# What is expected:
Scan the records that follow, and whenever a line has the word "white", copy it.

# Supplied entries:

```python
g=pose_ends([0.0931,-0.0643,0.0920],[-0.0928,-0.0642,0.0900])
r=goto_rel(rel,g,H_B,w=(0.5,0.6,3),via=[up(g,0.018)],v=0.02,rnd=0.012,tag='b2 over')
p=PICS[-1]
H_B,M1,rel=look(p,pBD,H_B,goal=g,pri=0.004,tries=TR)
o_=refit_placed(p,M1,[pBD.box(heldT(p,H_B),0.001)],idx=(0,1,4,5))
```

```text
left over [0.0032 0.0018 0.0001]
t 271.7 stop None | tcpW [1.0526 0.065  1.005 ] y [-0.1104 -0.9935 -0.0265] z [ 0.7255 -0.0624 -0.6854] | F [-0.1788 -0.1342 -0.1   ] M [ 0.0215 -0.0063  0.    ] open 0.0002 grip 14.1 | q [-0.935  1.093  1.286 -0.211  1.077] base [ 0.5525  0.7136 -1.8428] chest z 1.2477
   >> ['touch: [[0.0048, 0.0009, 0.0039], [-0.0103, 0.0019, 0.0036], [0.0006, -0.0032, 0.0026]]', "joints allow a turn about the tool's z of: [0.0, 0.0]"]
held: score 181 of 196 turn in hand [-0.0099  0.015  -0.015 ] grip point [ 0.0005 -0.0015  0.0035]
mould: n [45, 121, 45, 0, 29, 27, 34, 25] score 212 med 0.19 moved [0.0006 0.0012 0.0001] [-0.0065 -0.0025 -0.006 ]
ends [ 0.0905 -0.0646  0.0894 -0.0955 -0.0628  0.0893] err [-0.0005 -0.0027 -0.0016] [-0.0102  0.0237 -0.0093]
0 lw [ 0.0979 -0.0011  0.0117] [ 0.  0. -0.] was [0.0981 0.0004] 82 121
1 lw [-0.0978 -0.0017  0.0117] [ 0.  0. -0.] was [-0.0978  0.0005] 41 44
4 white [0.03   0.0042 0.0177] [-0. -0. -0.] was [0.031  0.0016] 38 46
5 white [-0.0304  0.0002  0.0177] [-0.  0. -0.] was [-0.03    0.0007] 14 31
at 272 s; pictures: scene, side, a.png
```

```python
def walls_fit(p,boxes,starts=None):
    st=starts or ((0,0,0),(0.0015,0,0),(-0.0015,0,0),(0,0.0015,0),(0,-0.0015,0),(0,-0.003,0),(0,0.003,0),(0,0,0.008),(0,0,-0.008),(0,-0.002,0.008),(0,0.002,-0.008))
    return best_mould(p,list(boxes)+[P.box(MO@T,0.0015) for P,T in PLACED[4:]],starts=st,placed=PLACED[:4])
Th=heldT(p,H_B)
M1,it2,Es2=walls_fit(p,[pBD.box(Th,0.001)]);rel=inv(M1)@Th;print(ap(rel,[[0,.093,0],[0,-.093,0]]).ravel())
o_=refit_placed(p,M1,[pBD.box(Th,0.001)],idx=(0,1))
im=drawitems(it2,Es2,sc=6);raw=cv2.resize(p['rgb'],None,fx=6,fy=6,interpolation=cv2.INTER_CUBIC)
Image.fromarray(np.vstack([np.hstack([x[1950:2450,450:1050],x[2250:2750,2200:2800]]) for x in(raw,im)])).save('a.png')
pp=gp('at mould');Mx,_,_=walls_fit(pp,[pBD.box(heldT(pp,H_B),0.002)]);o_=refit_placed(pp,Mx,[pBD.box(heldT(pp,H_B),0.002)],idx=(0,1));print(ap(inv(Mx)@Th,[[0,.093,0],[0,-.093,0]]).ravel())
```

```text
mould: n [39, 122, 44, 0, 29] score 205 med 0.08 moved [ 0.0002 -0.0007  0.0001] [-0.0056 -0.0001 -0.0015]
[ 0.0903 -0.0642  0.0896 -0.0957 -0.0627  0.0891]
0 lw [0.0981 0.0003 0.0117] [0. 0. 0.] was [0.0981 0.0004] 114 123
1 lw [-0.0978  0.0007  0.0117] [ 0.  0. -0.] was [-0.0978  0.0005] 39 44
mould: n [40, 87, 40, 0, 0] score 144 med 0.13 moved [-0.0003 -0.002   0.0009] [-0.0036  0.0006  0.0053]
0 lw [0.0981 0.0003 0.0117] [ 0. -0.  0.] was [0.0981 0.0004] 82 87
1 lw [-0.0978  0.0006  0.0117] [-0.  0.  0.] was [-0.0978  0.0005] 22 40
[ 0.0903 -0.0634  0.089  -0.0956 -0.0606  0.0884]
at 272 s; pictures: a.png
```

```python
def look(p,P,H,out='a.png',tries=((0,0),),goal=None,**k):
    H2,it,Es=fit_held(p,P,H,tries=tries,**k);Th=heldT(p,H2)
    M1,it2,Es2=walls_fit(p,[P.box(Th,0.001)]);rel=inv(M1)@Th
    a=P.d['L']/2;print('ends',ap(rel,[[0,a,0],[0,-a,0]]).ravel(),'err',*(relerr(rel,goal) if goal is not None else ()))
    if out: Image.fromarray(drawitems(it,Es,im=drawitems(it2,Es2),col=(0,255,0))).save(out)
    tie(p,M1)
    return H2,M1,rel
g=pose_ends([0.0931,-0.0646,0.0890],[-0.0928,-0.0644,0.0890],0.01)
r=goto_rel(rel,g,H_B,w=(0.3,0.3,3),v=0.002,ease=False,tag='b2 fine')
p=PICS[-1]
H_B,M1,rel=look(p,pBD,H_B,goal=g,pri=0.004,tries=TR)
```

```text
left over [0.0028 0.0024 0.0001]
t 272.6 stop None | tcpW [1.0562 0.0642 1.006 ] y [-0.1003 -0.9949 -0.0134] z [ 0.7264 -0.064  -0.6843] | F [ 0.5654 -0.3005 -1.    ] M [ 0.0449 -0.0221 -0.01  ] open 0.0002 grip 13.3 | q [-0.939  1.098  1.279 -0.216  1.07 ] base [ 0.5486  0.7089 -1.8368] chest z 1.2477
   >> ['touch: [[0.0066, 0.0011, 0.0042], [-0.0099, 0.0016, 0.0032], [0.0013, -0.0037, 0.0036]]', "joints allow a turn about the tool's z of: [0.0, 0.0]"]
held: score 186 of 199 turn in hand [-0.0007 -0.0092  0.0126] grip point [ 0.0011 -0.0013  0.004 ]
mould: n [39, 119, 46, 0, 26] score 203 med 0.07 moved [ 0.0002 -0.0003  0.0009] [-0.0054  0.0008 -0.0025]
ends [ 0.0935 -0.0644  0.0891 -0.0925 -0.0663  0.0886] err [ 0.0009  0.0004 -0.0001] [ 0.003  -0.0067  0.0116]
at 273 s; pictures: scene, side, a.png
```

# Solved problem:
4 white [0.03   0.0042 0.0177] [-0. -0. -0.] was [0.031  0.0016] 38 46
5 white [-0.0304  0.0002  0.0177] [-0.  0. -0.] was [-0.03    0.0007] 14 31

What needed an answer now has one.